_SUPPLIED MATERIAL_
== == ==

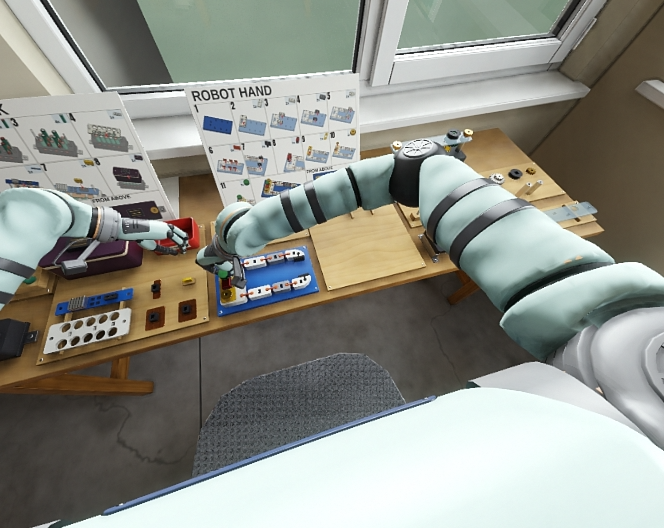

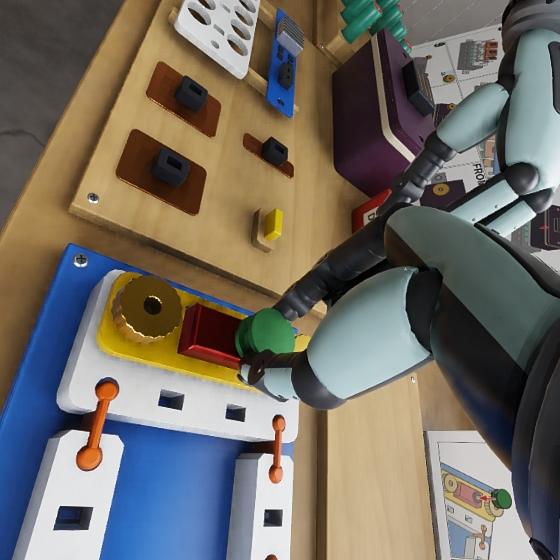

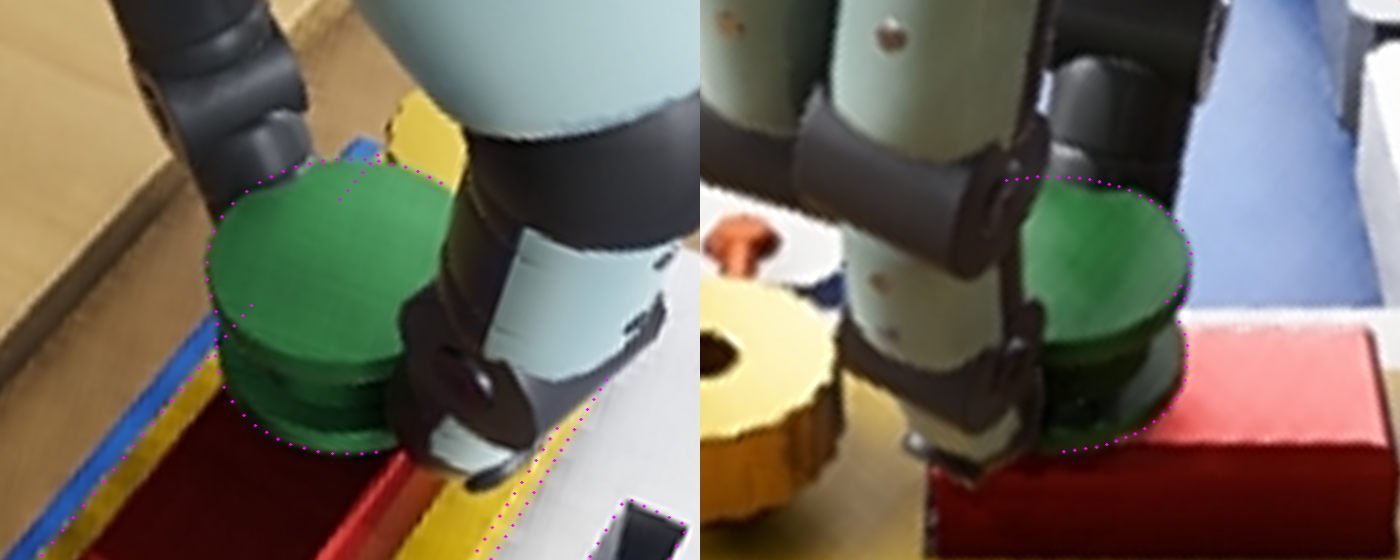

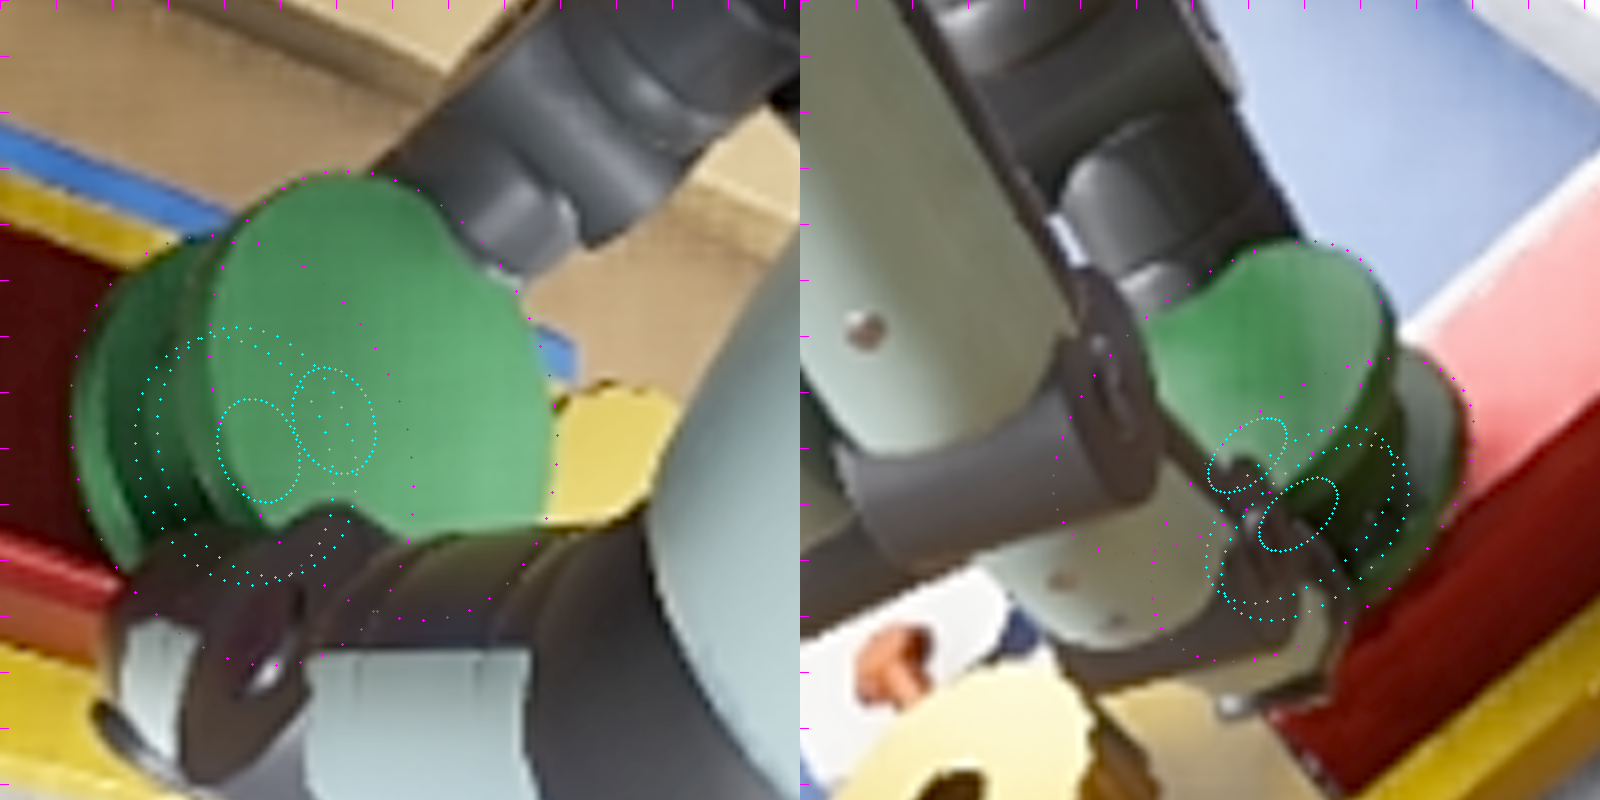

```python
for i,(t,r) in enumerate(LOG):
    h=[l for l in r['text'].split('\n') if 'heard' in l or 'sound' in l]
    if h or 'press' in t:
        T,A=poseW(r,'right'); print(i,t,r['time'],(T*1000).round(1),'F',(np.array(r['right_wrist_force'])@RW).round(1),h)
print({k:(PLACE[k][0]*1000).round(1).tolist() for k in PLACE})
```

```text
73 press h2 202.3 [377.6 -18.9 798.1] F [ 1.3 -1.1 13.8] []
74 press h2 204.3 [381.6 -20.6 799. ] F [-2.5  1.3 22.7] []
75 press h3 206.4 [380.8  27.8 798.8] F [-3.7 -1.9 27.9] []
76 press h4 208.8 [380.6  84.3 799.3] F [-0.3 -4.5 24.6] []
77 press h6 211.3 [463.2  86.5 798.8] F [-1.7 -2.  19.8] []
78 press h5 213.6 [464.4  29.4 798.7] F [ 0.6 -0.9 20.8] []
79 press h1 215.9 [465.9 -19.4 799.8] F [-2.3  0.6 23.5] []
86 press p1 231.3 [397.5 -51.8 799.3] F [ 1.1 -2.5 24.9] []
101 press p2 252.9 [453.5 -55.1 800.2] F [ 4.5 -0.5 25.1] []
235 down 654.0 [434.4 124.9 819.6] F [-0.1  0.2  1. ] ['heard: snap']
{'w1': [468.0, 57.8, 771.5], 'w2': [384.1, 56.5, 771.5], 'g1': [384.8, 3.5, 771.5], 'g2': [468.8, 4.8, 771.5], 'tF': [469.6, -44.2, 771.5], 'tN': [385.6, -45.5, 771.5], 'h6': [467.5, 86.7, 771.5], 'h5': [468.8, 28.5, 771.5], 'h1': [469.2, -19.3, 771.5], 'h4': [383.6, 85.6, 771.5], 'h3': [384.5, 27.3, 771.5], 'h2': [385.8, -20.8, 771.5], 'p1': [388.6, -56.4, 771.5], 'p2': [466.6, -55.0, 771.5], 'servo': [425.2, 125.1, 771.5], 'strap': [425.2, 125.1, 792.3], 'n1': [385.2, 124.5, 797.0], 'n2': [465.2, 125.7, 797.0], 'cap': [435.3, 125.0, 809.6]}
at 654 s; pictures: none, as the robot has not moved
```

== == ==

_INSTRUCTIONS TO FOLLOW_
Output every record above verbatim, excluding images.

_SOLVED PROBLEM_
```python
for i,(t,r) in enumerate(LOG):
    h=[l for l in r['text'].split('\n') if 'heard' in l or 'sound' in l]
    if h or 'press' in t:
        T,A=poseW(r,'right'); print(i,t,r['time'],(T*1000).round(1),'F',(np.array(r['right_wrist_force'])@RW).round(1),h)
print({k:(PLACE[k][0]*1000).round(1).tolist() for k in PLACE})
```

```text
73 press h2 202.3 [377.6 -18.9 798.1] F [ 1.3 -1.1 13.8] []
74 press h2 204.3 [381.6 -20.6 799. ] F [-2.5  1.3 22.7] []
75 press h3 206.4 [380.8  27.8 798.8] F [-3.7 -1.9 27.9] []
76 press h4 208.8 [380.6  84.3 799.3] F [-0.3 -4.5 24.6] []
77 press h6 211.3 [463.2  86.5 798.8] F [-1.7 -2.  19.8] []
78 press h5 213.6 [464.4  29.4 798.7] F [ 0.6 -0.9 20.8] []
79 press h1 215.9 [465.9 -19.4 799.8] F [-2.3  0.6 23.5] []
86 press p1 231.3 [397.5 -51.8 799.3] F [ 1.1 -2.5 24.9] []
101 press p2 252.9 [453.5 -55.1 800.2] F [ 4.5 -0.5 25.1] []
235 down 654.0 [434.4 124.9 819.6] F [-0.1  0.2  1. ] ['heard: snap']
{'w1': [468.0, 57.8, 771.5], 'w2': [384.1, 56.5, 771.5], 'g1': [384.8, 3.5, 771.5], 'g2': [468.8, 4.8, 771.5], 'tF': [469.6, -44.2, 771.5], 'tN': [385.6, -45.5, 771.5], 'h6': [467.5, 86.7, 771.5], 'h5': [468.8, 28.5, 771.5], 'h1': [469.2, -19.3, 771.5], 'h4': [383.6, 85.6, 771.5], 'h3': [384.5, 27.3, 771.5], 'h2': [385.8, -20.8, 771.5], 'p1': [388.6, -56.4, 771.5], 'p2': [466.6, -55.0, 771.5], 'servo': [425.2, 125.1, 771.5], 'strap': [425.2, 125.1, 792.3], 'n1': [385.2, 124.5, 797.0], 'n2': [465.2, 125.7, 797.0], 'cap': [435.3, 125.0, 809.6]}
at 654 s; pictures: none, as the robot has not moved
```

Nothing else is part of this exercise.